中庸中道考

 (最新見直し2008.7.9日)

 れんだいこの釈尊探訪の旅は心のもやもやが晴れるまでもう少し続く。こたびは、釈尊の中庸中道論についてその真意を愚考してみたい。端的に云って、釈尊の中庸中道論は真理を見極める思惟方法としてのものであり、流布されているような対立する二者を足して二で割るような安直なものではないのではなかろうか。このことが分かれば良い。

 2008.7.9日、中立論的に使われる中庸中道論は間違いなのではなかろうか、と云う事にれんだいこはに気づいた。先の「対謝論」に続いて「れんだいこの中庸中道論」は、聞く人が聞けば、これもかなりの評判を呼ぶ事になろう。これについて記しておく。

 従来、中庸中道論は、左右あるいは急進対穏和等々の二項対立に関して中立中間的バランスに注目し、「公正」的見地を唱える立場から利用されてきた。しかしてそれは、中庸中道論が本来、思想的哲学的概念であることを弁えていない。れんだいこはこのことに気づいた。

 れんだいこは、中庸中道論のそういう理解は釈尊的意味での中庸中道論ではなく、単にモノグサ日和見的な中庸中道論であることに気づいた。中庸中道論は元々、中間とか公正とかに意味に真意があるのではない。その真意は、何事にも捉われず、即ち立場とか姿勢とかに執着、固執せず、より正しいと思われるものを状況変化に合わせて選択し対応すると云ういわばフリーハンド的な意味と意義があるのではなかろうか。この中庸中道論こそが釈尊本来の意味でのそれであると思う。

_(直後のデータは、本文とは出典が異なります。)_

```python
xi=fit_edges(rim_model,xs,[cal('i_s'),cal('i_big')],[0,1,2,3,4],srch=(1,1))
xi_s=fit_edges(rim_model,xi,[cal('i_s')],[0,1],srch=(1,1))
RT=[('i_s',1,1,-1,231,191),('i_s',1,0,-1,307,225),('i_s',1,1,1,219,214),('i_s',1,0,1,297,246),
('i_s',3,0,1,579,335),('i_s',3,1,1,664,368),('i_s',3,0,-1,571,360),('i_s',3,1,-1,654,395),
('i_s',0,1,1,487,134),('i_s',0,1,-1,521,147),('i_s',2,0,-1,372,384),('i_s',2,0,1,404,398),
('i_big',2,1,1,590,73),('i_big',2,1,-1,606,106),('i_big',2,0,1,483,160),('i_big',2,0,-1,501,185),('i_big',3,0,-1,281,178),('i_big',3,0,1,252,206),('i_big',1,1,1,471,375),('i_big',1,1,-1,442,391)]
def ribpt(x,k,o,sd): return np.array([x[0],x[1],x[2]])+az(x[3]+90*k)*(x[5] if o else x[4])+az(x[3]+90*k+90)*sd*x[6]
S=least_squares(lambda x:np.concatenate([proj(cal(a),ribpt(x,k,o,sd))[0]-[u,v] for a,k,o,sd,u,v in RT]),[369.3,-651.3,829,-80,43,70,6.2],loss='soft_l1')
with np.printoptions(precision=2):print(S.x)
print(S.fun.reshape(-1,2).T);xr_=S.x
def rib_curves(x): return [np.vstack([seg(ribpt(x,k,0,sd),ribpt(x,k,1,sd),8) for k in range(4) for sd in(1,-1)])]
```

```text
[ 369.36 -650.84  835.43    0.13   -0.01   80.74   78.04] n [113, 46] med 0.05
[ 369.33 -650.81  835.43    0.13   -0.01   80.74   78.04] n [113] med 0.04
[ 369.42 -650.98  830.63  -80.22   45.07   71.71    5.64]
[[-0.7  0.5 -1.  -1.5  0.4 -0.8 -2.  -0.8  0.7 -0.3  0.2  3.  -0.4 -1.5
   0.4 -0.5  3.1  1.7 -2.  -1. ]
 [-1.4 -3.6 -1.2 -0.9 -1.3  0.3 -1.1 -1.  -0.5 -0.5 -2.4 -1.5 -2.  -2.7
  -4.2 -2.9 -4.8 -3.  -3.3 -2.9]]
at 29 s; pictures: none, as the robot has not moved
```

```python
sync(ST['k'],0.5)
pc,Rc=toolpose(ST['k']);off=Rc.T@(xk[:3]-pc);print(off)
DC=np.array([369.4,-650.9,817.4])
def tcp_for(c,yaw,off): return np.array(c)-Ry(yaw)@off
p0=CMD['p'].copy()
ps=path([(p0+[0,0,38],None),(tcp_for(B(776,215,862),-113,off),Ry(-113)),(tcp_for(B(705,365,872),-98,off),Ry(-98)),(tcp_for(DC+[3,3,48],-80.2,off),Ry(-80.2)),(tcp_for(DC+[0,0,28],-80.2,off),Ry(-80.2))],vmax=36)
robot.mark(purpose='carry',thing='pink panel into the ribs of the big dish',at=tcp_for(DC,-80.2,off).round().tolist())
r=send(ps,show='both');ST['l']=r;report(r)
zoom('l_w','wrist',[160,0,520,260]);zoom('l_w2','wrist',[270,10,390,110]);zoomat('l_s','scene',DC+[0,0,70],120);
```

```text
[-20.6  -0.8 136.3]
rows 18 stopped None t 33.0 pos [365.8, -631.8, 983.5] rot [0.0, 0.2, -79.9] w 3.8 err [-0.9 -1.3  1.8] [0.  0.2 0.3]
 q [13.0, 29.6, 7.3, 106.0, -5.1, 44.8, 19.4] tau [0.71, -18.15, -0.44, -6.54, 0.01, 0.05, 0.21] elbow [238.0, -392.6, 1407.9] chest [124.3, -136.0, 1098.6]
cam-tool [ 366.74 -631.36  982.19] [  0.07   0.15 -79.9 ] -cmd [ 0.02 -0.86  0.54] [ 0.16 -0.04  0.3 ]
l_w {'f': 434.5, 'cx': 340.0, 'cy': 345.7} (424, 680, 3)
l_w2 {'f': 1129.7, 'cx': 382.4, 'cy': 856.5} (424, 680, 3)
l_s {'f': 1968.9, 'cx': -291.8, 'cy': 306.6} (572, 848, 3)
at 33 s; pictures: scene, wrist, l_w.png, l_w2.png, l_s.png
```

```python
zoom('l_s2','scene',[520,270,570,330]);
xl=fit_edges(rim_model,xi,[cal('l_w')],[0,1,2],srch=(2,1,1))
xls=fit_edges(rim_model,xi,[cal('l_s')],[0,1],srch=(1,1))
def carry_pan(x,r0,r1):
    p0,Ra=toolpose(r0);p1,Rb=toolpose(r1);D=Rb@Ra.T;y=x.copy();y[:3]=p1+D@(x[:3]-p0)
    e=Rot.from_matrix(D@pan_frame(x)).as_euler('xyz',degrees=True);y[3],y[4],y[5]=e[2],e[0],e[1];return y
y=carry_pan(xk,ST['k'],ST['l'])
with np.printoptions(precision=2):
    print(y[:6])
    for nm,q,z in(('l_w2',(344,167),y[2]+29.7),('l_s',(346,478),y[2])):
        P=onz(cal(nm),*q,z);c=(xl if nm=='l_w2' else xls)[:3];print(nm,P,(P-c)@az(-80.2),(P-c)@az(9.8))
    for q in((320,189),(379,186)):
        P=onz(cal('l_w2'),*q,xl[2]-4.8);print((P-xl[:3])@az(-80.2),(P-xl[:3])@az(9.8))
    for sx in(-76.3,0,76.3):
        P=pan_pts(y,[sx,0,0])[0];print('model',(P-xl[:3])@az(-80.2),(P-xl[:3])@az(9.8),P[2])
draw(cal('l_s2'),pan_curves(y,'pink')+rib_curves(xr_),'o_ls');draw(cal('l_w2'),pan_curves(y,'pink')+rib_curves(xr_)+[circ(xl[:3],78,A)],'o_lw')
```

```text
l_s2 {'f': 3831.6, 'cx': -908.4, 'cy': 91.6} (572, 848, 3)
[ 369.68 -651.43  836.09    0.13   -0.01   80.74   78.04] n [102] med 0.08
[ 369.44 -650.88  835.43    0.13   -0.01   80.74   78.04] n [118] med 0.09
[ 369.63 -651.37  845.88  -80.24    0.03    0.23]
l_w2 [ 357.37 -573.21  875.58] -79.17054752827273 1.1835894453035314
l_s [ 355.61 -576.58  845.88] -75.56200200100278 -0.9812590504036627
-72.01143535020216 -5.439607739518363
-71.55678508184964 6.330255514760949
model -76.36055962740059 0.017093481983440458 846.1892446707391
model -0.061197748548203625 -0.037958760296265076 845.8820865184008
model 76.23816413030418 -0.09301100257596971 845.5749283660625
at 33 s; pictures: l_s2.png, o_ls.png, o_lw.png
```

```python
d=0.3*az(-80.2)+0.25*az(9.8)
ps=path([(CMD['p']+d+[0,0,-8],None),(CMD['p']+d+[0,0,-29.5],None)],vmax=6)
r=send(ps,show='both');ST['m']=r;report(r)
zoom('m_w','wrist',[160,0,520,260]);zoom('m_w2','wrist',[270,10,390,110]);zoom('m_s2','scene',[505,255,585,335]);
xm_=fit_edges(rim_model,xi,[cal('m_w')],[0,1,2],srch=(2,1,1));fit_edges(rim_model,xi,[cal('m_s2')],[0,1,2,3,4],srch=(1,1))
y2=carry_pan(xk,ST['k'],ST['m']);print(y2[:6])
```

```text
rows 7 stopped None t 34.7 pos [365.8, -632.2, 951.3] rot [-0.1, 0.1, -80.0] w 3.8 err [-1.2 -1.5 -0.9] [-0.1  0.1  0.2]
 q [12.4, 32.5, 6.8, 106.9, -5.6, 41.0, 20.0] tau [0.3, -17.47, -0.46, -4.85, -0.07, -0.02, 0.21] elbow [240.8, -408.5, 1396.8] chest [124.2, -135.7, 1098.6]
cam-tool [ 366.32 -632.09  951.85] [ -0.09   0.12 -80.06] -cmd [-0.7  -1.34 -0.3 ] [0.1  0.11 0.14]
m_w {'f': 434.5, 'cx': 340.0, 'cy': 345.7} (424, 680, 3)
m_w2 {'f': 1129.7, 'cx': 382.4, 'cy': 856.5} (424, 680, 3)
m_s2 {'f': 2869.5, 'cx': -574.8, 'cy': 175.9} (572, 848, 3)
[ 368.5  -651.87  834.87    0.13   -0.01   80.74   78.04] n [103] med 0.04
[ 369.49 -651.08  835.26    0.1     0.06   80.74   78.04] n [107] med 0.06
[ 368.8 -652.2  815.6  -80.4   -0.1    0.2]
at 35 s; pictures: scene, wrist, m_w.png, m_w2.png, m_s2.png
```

 つまり、釈尊的中庸中道論はいわゆる弁証法的なものであり、或る時には右になり或る時には左になり或る時には穏和に或る時には急進主義になると云う融通無碍下にある。右でもなく左でもなく急進でもなく穏和でもなくその中間を模索すると云う意味ではない。れんだいこは釈尊にそう主張したのではないかと真意を聞いてみたいと思う。

 この差は大きい。通俗的中庸中道論によれば、中立公正的基準に捉われる故に却って束縛され、結果的に実践的には役に立たないかむしろ有害になる場合さえある。それに比して、「れんだいこ的中庸中道論」は無手勝流であり変幻自在であり、その分常に自由闊達さを保持し得る。釈尊が唱えた中庸中道論は本来こういう無限定主体的意味のものであったのではなかろうか。ここに思いが至らなければ中庸中道論にはならない。

 そういう意味で、中庸中道の極意は、種々多方向の見解に対してより妥当値の高い見解を求め、その見解に基く実践も或る時には穏和になり或る時には急進的になりという具合に様々な変化を求める。この転身の内にこそ中庸中道の道がある。これを仮に真理の道だとすれば、真理を常に求め、より正しい道を模索する。この姿勢が本来の中庸中道論であるということになる。

 してみれば、世上の中庸中道論の何と愚昧な事か。それは本質的に権力者側に身を置きながら、批判的ないしは中立公正的粉飾によりあたかも反権力的であるかのようにポーズ演出するだけの絆創膏薬的な騙しの論に過ぎない。このことに理論的に気づいたことが大きな収穫であった。幸せなことにこれを読まれた方、ご意見求む。